Aucune chance donc de la voir dans le répertoire classique de l’opéra.

Et si l’on songe à l’âge auquel les danseuses sont sensées prendre leur retraite, il n’y avait en effet qu’une chance infime que je voie ce génie de la danse sur les planches.

Mais il semblerait que la vie en ait décidé autrement et ait voulu me faire un fabuleux cadeau. Une fois encore.

Vendredi soir j’ai assisté à l’une des quelques représentations parisiennes d’Eonnagata, la création de Sylvie Guillem, Robert Lepage et Russell Maliphant.

Un spectacle atypique, étonnant, réjouissant d’audace: l’histoire jouée, mimée et dansée du Chevalier d’Eon.

Jubilatoire!

Sylvie Guillem respire, parle, bouge la danse. Je n’ai jamais une danseuse de ce niveau. Tout simplement incroyable d’énergie et de grâce. Ses battements de cils sont gracieux.
Ses pieds, ses mains, chacun de ses muscles n’est que danse. Le seul mot qui me vient à l’esprit c’est perfection.

Une danseuse + un chorégraphe + un metteur en scène de théâtre + l’histoire d’un drôle de caméléon mi-homme, mi-femme = une étude passionnante sur la confusion des genres et des sexes.
Et à travers cette étude sur la confusion des sexes, sur les êtres ‘caméléons’, les 3 brillants créateurs et interprètes montrent aussi une intéressante étude sur la confusion des arts.

Dans cette histoire du Chevalier confus-confondant, on danse, on joue, on chante, on mime, on combat… bref on mêle les arts et les savoir-faire.

Et contrairement à ce qui s’était passé avec la pièce de Maguy Marin, cette fois-ci le mélange des genres apparaît comme une évidence et une idée de génie.
Mieux, cela donne à espérer que d’autres artistes vont oser.

Oh! Et puis les costumes sont signés Alexander McQueen. L’immense. L’artiste. Le magicien. Somptueux!!

Certains critiques se sont plaint d’approximation, de la diction à parfaire de Sylvie Guillem, de la danse de Robert Lepage, etc.
Mouais, si vous avez envie de faire les aigris qui râlent on doit pouvoir dire que Guillem n’est pas une actrice et Lepage pas un danseur.
Cela m’a beaucoup moins sauté aux yeux que Binoche s’essayant à la danse… voire pas du tout 🙂

J’ai trouvé une vidéo de bande annonce bien faite et qui restitue bien l’esprit du spectacle.

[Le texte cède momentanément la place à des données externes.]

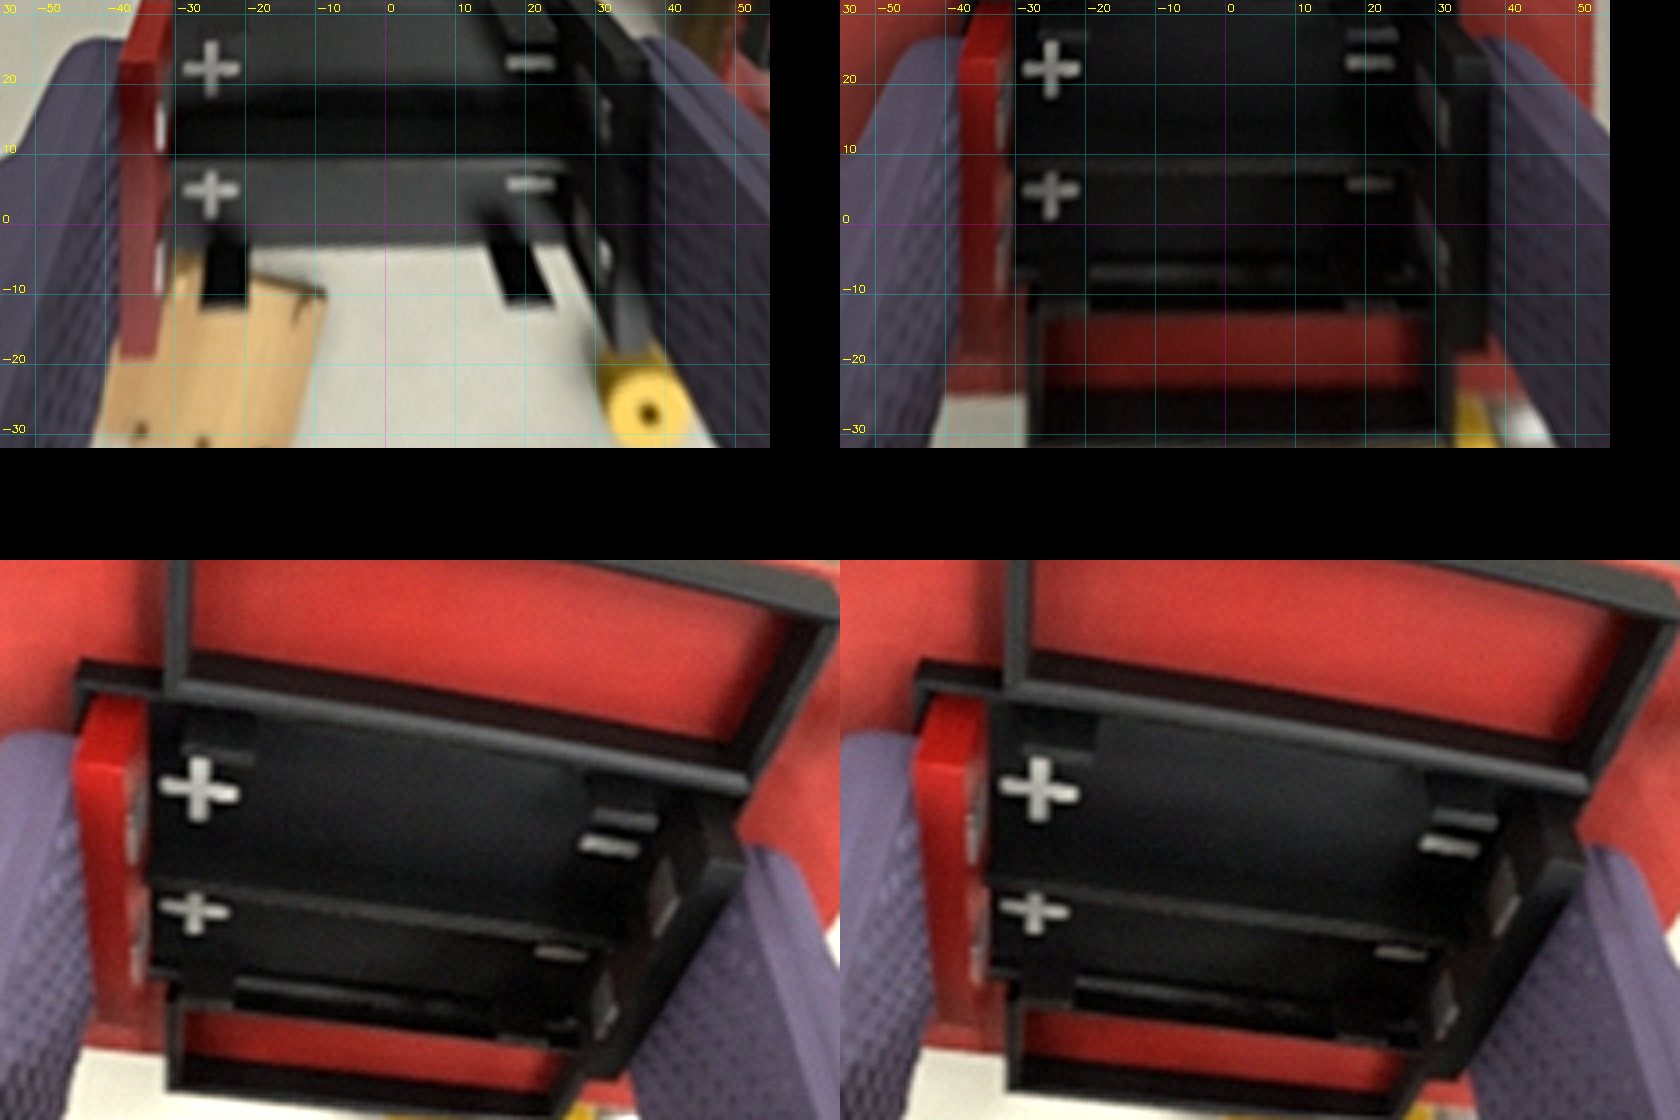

Et ça c’est mon nouveau trench d’amour (de pré-crise de vide dressing) dont les boutons tombent un peu trop vite à mon goût.
Mais qui est top, hein, quand même. Vous avez vu la doublure? Je suis folle de ces pois blancs sur fond marine!!

Une jolie jupe en soie doublée d’une nuisette Petit Bateau devenue top & jupon et de mon cher vieux gilet Sandro (il date de l’époque où Sandro était achetable hors soldes… dans les 2 ans qui ont suivi leur création quoi!).
Aux pieds? Des petites bottines noires toutes simples, hyper confortables et parfaites les jours de pluie.

17 réflexions sur “Eonnagata

  1. j’y vais jeudi soir, la voir à Toulouse, dans Eonnagata!! tu me diras ton avis!! Perso, j’adore cette fille… 43 balais, mais purée, elle donnerait des complexes à n’importe quelle jeune etoile de l’Opera…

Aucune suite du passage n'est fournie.